I want to count the (more or less) exact amount of instructions for some piece of code. Additionally, I want to receive a Signal after a specific amount of instructions passed.

For this purpose, I use the overflow signal behaviour provided by perf_event_open.

I'm using the second way the manpage proposes to achieve overflow signals:

Signal overflow

Events can be set to deliver a signal when a threshold is crossed. The signal handler is set up using the poll(2), select(2), epoll(2) and fcntl(2), system calls.

[...]

The other way is by use of the PERF_EVENT_IOC_REFRESH ioctl. This ioctl adds to a counter that decrements each time the event overflows. When nonzero, a POLL_IN signal is sent on overflow, but once the value reaches 0, a signal is sent of type POLL_HUP and the underlying event is disabled.

Further explanation of PERF_EVENT_IOC_REFRESH ioctl:

PERF_EVENT_IOC_REFRESH

Non-inherited overflow counters can use this to enable a counter for a number of overflows specified by the argument, after which it is disabled. Subsequent calls of this ioctl add the argument value to the current count. A signal with POLL_IN set will happen on each overflow until the count reaches 0; when that happens a signal with POLL_HUP set is sent and the event is disabled. Using an argument of 0 is considered undefined behavior.
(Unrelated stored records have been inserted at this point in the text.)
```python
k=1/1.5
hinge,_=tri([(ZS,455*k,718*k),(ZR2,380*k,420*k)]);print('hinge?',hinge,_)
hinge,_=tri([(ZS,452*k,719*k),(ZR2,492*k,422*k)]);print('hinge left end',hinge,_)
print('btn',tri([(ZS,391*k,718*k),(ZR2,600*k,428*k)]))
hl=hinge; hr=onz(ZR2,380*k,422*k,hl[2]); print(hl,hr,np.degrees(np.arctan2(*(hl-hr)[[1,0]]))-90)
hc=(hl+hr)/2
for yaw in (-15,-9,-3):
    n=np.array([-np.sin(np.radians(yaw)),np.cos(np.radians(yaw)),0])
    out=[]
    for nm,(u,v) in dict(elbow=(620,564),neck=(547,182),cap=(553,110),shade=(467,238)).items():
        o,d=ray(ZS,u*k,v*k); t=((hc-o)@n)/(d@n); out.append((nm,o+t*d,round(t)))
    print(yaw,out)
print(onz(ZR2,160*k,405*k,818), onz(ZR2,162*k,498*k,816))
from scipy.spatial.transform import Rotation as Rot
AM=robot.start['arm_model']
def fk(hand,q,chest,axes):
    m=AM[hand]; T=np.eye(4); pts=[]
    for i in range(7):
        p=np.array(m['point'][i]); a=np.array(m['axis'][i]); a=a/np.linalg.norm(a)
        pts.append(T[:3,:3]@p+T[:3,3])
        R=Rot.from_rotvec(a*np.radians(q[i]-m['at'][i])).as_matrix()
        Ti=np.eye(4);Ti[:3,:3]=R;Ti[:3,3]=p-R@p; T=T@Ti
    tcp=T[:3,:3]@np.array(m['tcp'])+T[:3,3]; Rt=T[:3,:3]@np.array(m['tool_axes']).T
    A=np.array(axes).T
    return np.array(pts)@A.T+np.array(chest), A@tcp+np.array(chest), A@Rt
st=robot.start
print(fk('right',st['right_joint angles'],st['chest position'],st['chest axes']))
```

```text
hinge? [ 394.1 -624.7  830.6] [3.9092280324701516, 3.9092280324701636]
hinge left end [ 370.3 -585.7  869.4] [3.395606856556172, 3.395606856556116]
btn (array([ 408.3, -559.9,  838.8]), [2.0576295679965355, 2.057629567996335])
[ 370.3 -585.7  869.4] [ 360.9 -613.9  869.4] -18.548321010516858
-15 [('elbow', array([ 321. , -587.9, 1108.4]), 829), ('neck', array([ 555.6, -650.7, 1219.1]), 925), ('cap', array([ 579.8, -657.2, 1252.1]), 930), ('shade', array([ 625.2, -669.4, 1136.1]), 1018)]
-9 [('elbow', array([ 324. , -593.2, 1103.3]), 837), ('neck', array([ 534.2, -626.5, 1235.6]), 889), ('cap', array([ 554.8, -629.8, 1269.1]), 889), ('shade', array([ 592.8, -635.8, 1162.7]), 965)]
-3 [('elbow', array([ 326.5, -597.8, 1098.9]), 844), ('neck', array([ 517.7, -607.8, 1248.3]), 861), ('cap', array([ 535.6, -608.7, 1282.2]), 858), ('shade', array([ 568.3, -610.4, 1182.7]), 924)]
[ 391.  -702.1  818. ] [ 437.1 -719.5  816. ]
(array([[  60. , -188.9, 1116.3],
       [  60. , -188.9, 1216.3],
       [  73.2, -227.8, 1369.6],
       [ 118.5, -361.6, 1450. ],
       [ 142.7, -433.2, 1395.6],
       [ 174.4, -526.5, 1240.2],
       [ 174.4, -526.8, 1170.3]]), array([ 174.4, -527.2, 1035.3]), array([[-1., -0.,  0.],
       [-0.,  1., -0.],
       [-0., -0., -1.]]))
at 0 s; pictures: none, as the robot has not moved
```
A very minimal example would look like this:

#define _GNU_SOURCE 1

#include <asm/unistd.h>
#include <fcntl.h>
#include <linux/perf_event.h>
#include <signal.h>
#include <stdio.h>
#include <stdlib.h>
#include <string.h>

long perf_event_open(struct perf_event_attr* event_attr, pid_t pid, int cpu, int group_fd, unsigned long flags)
{
    return syscall(__NR_perf_event_open, event_attr, pid, cpu, group_fd, flags);
}

static void perf_event_handler(int signum, siginfo_t* info, void* ucontext) {
    if(info->si_code != POLL_HUP) {
        // Only POLL_HUP should happen.
        exit(EXIT_FAILURE);
    }

    ioctl(info->si_fd, PERF_EVENT_IOC_REFRESH, 1);
}

int main(int argc, char** argv)
{
    // Configure signal handler
    struct sigaction sa;
    memset(&sa, 0, sizeof(struct sigaction));
    sa.sa_sigaction = perf_event_handler;
    sa.sa_flags = SA_SIGINFO;

    // Setup signal handler
    if (sigaction(SIGIO, &sa, NULL) < 0) {
        fprintf(stderr,"Error setting up signal handler\n");
        perror("sigaction");
        exit(EXIT_FAILURE);
    }

    // Configure perf_event_attr struct
    struct perf_event_attr pe;
    memset(&pe, 0, sizeof(struct perf_event_attr));
    pe.type = PERF_TYPE_HARDWARE;
    pe.size = sizeof(struct perf_event_attr);
    pe.config = PERF_COUNT_HW_INSTRUCTIONS;     // Count retired hardware instructions
    pe.disabled = 1;        // Event is initially disabled
    pe.sample_type = PERF_SAMPLE_IP;
    pe.sample_period = 1000;
    pe.exclude_kernel = 1;      // excluding events that happen in the kernel-space
    pe.exclude_hv = 1;          // excluding events that happen in the hypervisor

    pid_t pid = 0;  // measure the current process/thread
    int cpu = -1;   // measure on any cpu
    int group_fd = -1;
    unsigned long flags = 0;

    int fd = perf_event_open(&pe, pid, cpu, group_fd, flags);
    if (fd == -1) {
        fprintf(stderr, "Error opening leader %llx\n", pe.config);
        perror("perf_event_open");
        exit(EXIT_FAILURE);
    }

    // Setup event handler for overflow signals
    fcntl(fd, F_SETFL, O_NONBLOCK|O_ASYNC);
    fcntl(fd, F_SETSIG, SIGIO);
    fcntl(fd, F_SETOWN, getpid());

    ioctl(fd, PERF_EVENT_IOC_RESET, 0);     // Reset event counter to 0
    ioctl(fd, PERF_EVENT_IOC_REFRESH, 1);   // 

// Start monitoring

    long loopCount = 1000000;
    long c = 0;
    long i = 0;

    // Some sample payload.
    for(i = 0; i < loopCount; i++) {
        c += 1;
    }

// End monitoring

    ioctl(fd, PERF_EVENT_IOC_DISABLE, 0);   // Disable event

    long long counter;
    read(fd, &counter, sizeof(long long));  // Read event counter value

    printf("Used %lld instructions\n", counter);

    close(fd);
}

So basically I'm doing the following:

  1. Set up a signal handler for SIGIO signals
  2. Create a new performance counter with perf_event_open (returns a file descriptor)
  3. Use fcntl to add signal sending behavior to the file descriptor.
  4. Run a payload loop to execute many instructions.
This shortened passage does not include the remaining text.